40 Foot swims, Tangle Twisters for lunch

Capturing that magical feeling of summers gone by, where everyone would play in the shared green of your estate until you were called in for dinner, the injection of vitamin D put everyone in their best mood at It Takes A Village. Hangovers evaporated in that mild warmth — whatever voodoo that is — and the vitamin D just lifted our spirits, setting us on course for a giddy summer of 40 Foot swims, Tangle Twisters for lunch, farmers tans, drinks by the canal, summer smooching and impromptu barbeques. After our long run of four-day weeks already this year, we’re all feeling a little bit loosey-goosey and with good weather on the horizon for next week – weather site yr.no tells me that it will be 20 degrees in Dublin next Thursday —  we haven’t even had time to think about the arrival of Leaving Cert weather.

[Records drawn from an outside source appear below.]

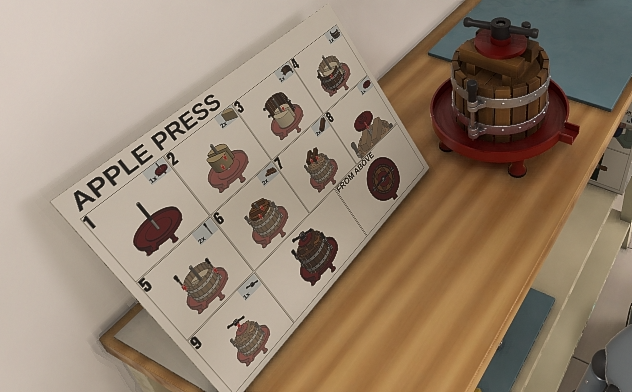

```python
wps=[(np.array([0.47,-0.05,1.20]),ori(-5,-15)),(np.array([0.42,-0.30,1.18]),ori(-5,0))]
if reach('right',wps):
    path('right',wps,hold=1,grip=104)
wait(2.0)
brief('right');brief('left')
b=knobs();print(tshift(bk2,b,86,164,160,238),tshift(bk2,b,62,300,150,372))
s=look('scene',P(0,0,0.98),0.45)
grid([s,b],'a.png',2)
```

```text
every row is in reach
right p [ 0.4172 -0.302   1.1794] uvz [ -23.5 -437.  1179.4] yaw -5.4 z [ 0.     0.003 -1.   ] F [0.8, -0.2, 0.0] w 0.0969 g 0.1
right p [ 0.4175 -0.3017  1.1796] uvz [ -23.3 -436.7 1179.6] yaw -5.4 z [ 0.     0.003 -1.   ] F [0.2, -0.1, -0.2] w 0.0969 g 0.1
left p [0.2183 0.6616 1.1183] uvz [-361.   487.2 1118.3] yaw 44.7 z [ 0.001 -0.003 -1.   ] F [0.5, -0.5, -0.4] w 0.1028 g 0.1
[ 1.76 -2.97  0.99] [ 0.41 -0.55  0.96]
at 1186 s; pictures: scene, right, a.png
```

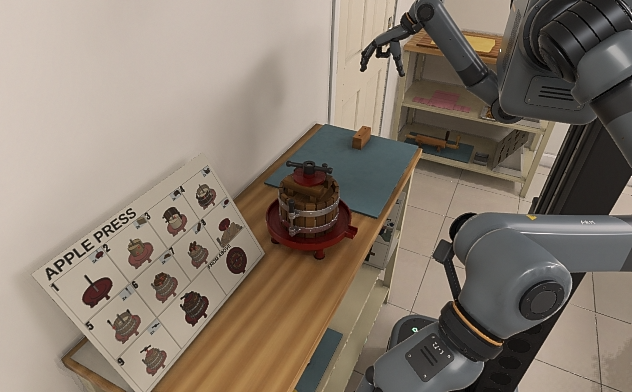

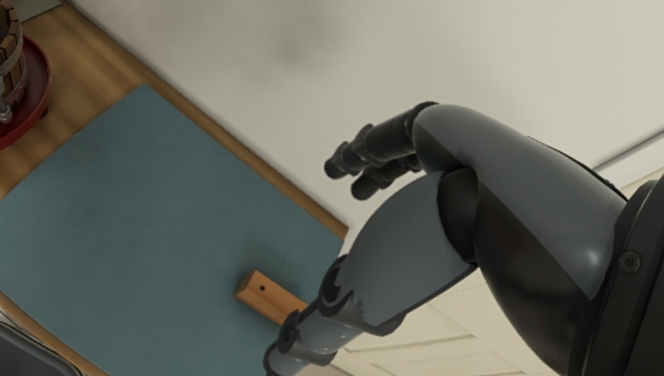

Like happy little crocodiles basking in the sun, mouths open and scales shining, it already feels like this summer will go on forever. No decision will feel like a difficult one and divilment will go without punishment. This summer, our dresses will flow, our shorts from H&M will get their money’s worth 50 times over and when we hit the darkened months, the warmth we both experienced and exuded will keep us ticking over until we can shed our winter coats one more, becoming the summertime babes we were always meant to be.